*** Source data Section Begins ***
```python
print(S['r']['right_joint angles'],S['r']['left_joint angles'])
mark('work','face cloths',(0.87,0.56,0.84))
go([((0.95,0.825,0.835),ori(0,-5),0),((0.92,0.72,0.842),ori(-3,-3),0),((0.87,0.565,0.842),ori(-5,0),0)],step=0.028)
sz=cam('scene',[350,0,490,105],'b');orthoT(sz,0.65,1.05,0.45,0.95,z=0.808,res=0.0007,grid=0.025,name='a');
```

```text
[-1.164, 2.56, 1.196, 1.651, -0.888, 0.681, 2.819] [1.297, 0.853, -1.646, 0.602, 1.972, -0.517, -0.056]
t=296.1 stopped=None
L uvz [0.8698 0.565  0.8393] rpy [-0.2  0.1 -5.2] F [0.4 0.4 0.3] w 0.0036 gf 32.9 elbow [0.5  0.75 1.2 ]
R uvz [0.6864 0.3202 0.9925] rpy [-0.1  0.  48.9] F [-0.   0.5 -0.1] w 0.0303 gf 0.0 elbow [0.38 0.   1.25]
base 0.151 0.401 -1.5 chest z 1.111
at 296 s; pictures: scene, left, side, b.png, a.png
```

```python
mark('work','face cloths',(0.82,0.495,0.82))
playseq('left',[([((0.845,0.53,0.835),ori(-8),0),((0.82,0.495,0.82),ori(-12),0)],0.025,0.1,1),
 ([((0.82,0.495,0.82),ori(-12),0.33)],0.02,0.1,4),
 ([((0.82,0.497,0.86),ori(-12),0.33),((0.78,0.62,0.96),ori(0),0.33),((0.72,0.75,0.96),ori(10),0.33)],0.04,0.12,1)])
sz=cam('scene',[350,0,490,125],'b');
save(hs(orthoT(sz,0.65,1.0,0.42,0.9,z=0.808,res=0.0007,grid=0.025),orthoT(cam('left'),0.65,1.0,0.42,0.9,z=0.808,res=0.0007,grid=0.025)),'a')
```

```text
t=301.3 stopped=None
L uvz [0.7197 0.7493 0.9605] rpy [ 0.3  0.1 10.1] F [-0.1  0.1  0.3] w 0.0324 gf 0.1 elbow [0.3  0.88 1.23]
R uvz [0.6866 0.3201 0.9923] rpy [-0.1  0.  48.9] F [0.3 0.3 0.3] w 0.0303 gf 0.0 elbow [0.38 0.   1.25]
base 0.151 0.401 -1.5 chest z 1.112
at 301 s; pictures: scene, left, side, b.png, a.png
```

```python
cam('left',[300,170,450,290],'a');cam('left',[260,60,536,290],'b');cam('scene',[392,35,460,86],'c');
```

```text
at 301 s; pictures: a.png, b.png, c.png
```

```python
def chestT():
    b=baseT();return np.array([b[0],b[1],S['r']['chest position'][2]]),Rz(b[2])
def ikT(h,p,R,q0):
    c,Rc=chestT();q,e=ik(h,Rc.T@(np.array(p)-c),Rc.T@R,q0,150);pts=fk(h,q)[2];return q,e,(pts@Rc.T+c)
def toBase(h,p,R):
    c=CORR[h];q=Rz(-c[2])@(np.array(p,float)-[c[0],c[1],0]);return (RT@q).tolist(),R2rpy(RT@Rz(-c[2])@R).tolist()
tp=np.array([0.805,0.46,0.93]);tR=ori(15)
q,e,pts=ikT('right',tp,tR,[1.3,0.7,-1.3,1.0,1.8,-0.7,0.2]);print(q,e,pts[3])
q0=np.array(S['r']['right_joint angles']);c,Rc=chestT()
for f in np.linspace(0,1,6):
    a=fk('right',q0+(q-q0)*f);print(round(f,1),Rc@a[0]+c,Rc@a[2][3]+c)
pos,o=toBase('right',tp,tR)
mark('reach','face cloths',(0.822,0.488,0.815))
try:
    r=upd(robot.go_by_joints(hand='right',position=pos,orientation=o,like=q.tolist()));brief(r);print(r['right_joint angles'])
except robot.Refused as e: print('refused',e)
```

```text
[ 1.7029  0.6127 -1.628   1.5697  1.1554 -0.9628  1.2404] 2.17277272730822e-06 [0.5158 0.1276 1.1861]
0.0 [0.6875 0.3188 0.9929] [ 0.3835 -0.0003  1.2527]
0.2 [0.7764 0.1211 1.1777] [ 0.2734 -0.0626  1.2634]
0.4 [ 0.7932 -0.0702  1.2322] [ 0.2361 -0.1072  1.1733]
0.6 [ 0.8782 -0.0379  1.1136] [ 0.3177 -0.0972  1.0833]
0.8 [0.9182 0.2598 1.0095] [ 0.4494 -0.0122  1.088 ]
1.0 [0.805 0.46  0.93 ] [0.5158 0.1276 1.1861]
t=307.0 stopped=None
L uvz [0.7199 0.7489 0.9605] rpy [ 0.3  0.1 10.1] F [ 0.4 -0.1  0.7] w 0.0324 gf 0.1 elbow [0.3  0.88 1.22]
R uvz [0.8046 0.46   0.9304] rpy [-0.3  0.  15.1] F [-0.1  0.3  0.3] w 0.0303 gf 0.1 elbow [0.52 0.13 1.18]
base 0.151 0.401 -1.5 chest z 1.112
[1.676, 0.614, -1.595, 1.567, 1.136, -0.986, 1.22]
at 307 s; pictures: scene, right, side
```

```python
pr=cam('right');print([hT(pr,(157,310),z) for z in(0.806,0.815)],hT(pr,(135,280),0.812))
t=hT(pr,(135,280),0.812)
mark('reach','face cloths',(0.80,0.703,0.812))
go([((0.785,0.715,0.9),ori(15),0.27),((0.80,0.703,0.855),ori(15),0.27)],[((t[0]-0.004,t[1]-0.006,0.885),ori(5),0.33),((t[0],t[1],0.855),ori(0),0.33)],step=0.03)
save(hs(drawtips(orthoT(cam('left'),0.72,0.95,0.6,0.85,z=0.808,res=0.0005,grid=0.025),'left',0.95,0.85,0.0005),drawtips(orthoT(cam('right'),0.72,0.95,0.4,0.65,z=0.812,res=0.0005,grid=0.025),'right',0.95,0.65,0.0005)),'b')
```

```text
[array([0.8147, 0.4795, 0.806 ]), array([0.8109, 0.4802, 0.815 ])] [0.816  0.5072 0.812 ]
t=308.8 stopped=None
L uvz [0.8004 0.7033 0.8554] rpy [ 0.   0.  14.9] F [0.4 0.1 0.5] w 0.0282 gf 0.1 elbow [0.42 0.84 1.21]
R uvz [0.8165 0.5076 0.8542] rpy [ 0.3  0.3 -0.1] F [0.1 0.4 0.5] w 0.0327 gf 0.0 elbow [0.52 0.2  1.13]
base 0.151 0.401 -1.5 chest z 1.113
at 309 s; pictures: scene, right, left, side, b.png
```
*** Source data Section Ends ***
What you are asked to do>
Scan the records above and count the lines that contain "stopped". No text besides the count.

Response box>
4